Wanaka Show
The cattle are picturesque, to say nothing of their owners, or perhaps I should say something of them, too. Handling the reserve champion bull in the Highland Scottish class is a chap in a kilt and a wool jersey, unkempt hair to his shoulders and a flowing beard. He is edged out for best of class by a younger fellow clad in denim, looking like he dressed himself from an R.M. Williams catalog. Judge of the class, which features beasts whose shaggy coats and sturdy frames identify their country of origin, is a woman wearing musterer’s boots, knee stockings, plaid skirt, and an Akubra hat to top it off.
Where are we, then? This has to be the Upper Clutha A & P (agricultural & pastoral) Show, Wanaka, Otago, New Zealand. An A & P show is what we in the states would call a county fair. Wanaka is a chic town in the middle of what used to be just a sheep farming district full of Scottish settlers from the Highlands. Shania Twain has a house here, but we didn’t see her.
What we did see was much that was familiar, and much that was not. Getting right to the point, what you want to know about is fair food, right? Well, you can find hamburgers and corn dogs, but if you want fries with that, then you need to look for “Hot Chips.” Cotton candy is candy floss, and a snow cone is a shaved ice. Those make easy translation, but what in the world is a “bacon butty”? Something like a BLT, it turns out.
A rumpsteak sammie is a steak sandwich, but if you’re feeling more adventuresome, try the mussel patties or whitebait fritters. (A whitebait is a little minnow-fish, looks like a translucent tadpole, with prominent eyes that look at you when you eat it, that is netted from rivers when it comes in from the ocean to spawn.)
An A & P in New Zealand is not as tacky as an American fair. Most everyone you see looks downright respectable. Another notable thing is how many people bring their dogs with them to the show. Of course, it might be hard to argue against that, since dogs are the stars of what is, hands down, the most popular event of the show: the dog trials. People watch in fascination as the dogs, most of them highly skilled, some not so, maneuver three sheep through a series of four obstacles within a ten-minute time limit. Everyone roots for every dog; when a perverse sheep breaks ranks and spoils a good bit of dog work, audible sighs and moans go up from the crowd.

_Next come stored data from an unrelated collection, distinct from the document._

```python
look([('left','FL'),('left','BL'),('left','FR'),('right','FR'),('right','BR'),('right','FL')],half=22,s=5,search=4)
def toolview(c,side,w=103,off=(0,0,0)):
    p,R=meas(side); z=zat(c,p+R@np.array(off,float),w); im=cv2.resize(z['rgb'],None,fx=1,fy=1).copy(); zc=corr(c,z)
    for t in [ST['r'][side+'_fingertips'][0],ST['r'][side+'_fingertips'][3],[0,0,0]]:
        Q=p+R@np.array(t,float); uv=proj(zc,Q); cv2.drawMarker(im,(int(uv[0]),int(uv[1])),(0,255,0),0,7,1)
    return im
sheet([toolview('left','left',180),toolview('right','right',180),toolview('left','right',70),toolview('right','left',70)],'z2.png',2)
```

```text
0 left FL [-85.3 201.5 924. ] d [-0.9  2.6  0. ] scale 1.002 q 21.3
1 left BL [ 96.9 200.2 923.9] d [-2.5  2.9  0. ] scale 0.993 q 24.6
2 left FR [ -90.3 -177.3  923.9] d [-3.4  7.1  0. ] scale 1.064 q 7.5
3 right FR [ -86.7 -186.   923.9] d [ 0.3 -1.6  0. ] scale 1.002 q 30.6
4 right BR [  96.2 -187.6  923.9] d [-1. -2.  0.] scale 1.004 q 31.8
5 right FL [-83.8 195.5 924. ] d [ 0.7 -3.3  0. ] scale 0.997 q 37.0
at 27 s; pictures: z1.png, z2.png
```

Sheep are the mainstays of the livestock competitions, and the judges take this work seriously indeed. There are pens of Merinos and Romneys and Corriedales and Parendales and sheds filled with fleeces to be adjudged. The cooking demonstrations feature lamb (a butterflied leg of lamb seared on a grill is the star), and teams of visiting experts judge cuts of meat to determine who will win the coveted Glammies (which are like the Oscars for sheep meat).
Right next to the Speight’s beer tent, some old guys organize some young guys (most of whom have been drinking liberally) into a sheaf-throwing contest, which involves throwing a burlap bag of oats about twenty feet into the air over a bar with a three-tine pitchfork.
Other than curiosity, or just having a good time, there is a reason for attending the A & P, or any fair that draws on local industries and customs. A fair is a representation, a crystallization, of the rural culture from which it springs. There is an art to it. A good show, or fair, self-consciously presents itself the way it should be. By that standard, the Wanaka show is a good one.